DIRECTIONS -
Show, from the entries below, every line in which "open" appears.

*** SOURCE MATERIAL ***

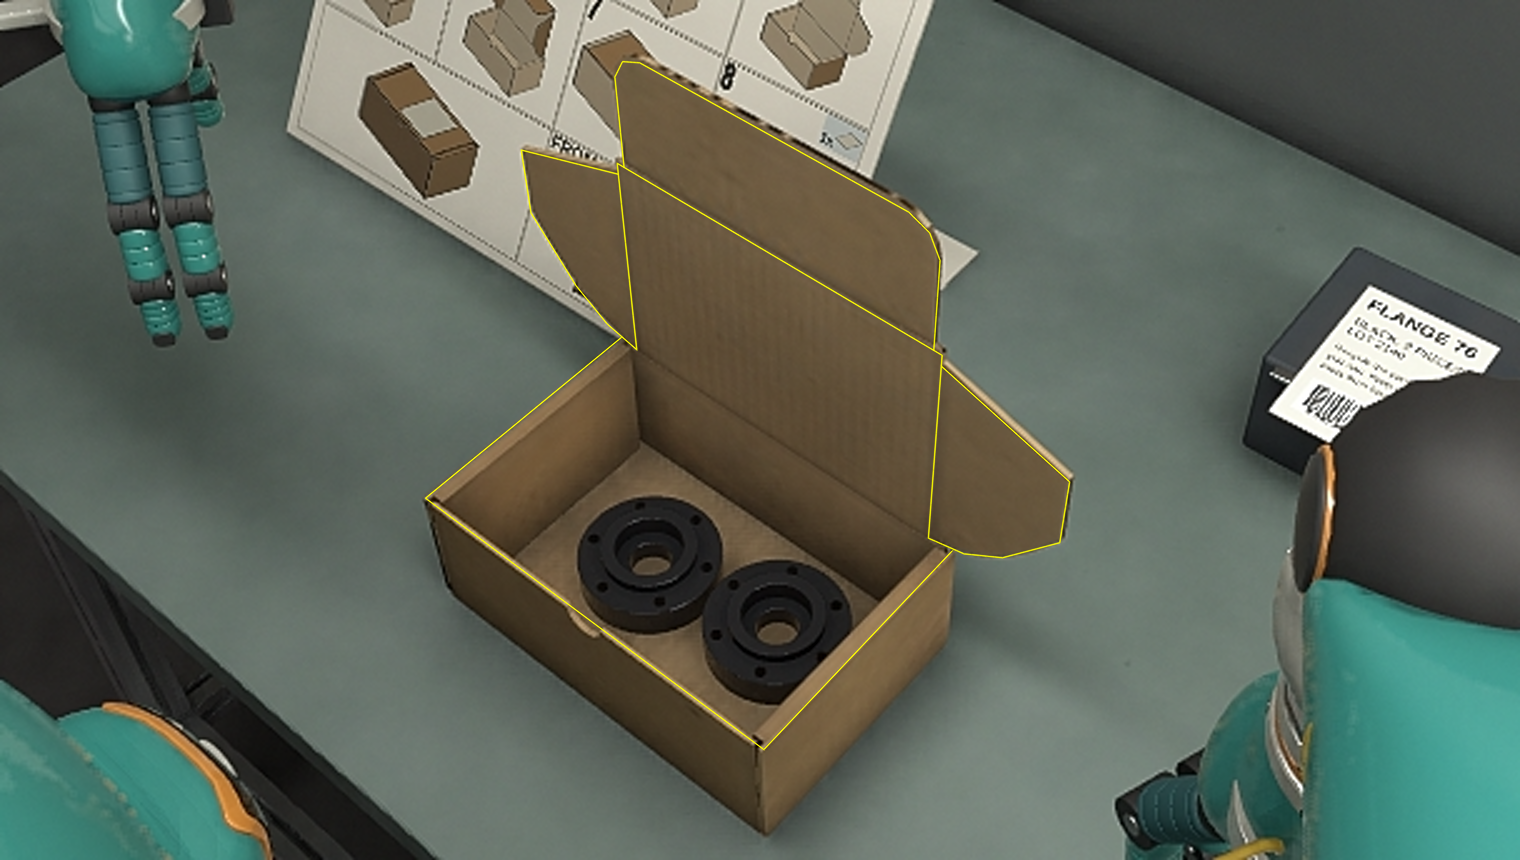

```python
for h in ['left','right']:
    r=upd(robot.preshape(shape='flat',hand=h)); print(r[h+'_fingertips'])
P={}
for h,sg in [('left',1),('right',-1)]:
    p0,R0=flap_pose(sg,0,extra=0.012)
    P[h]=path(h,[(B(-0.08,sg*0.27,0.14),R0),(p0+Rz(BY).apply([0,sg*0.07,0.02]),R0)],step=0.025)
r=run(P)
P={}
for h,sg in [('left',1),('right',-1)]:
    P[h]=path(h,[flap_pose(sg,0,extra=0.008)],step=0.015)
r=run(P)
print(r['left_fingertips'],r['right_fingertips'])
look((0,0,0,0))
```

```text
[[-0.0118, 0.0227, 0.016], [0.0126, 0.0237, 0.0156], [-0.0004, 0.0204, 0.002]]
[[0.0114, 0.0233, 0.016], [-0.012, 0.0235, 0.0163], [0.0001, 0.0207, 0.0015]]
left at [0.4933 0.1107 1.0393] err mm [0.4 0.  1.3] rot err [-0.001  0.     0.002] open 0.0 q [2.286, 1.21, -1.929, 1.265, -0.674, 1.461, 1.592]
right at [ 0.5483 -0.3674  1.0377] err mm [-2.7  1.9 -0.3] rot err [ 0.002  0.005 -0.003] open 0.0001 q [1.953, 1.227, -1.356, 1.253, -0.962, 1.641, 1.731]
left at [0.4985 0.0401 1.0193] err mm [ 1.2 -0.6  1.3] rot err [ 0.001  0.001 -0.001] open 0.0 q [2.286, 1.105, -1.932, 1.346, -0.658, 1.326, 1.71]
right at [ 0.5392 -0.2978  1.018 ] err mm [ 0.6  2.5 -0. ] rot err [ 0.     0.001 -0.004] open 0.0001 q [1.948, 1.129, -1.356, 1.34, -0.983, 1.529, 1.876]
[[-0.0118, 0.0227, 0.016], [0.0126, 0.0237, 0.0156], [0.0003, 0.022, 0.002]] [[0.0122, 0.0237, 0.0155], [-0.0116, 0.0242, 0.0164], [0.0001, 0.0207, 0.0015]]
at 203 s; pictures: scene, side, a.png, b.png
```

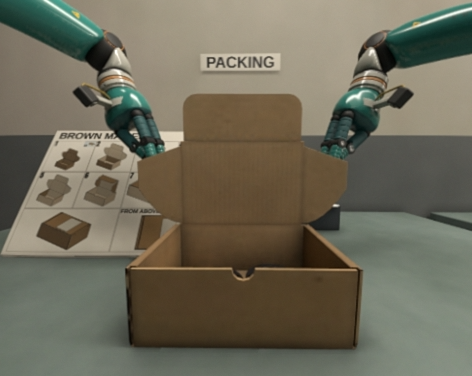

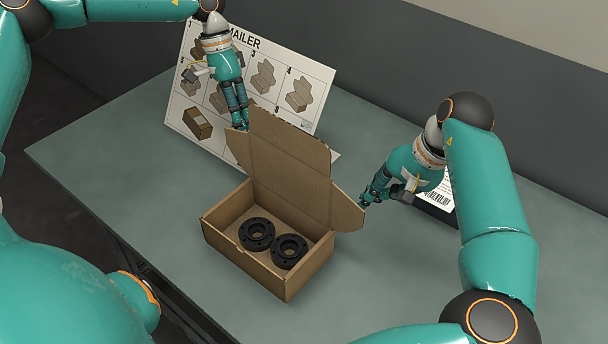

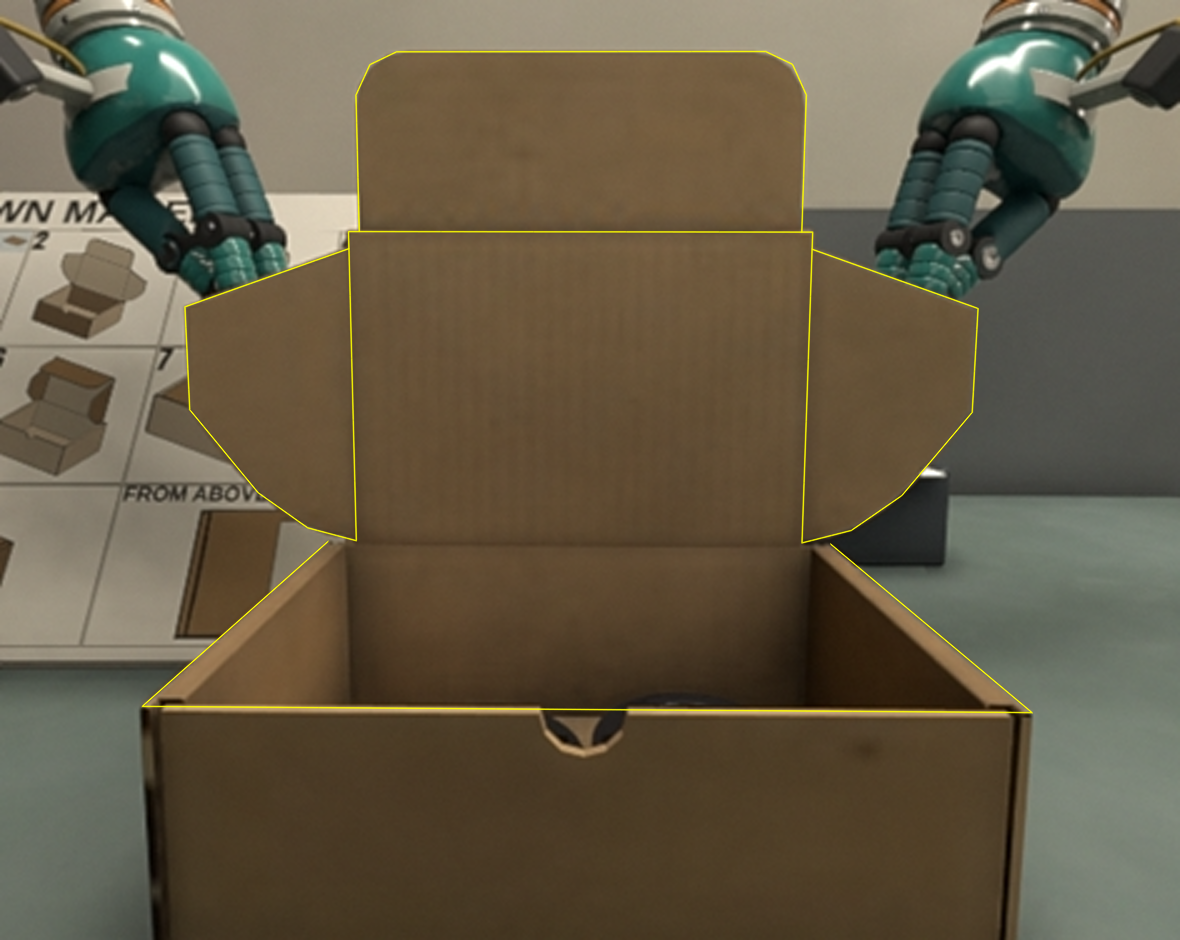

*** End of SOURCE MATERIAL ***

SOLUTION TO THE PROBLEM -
left at [0.4933 0.1107 1.0393] err mm [0.4 0.  1.3] rot err [-0.001  0.     0.002] open 0.0 q [2.286, 1.21, -1.929, 1.265, -0.674, 1.461, 1.592]
right at [ 0.5483 -0.3674  1.0377] err mm [-2.7  1.9 -0.3] rot err [ 0.002  0.005 -0.003] open 0.0001 q [1.953, 1.227, -1.356, 1.253, -0.962, 1.641, 1.731]
left at [0.4985 0.0401 1.0193] err mm [ 1.2 -0.6  1.3] rot err [ 0.001  0.001 -0.001] open 0.0 q [2.286, 1.105, -1.932, 1.346, -0.658, 1.326, 1.71]
right at [ 0.5392 -0.2978  1.018 ] err mm [ 0.6  2.5 -0. ] rot err [ 0.     0.001 -0.004] open 0.0001 q [1.948, 1.129, -1.356, 1.34, -0.983, 1.529, 1.876]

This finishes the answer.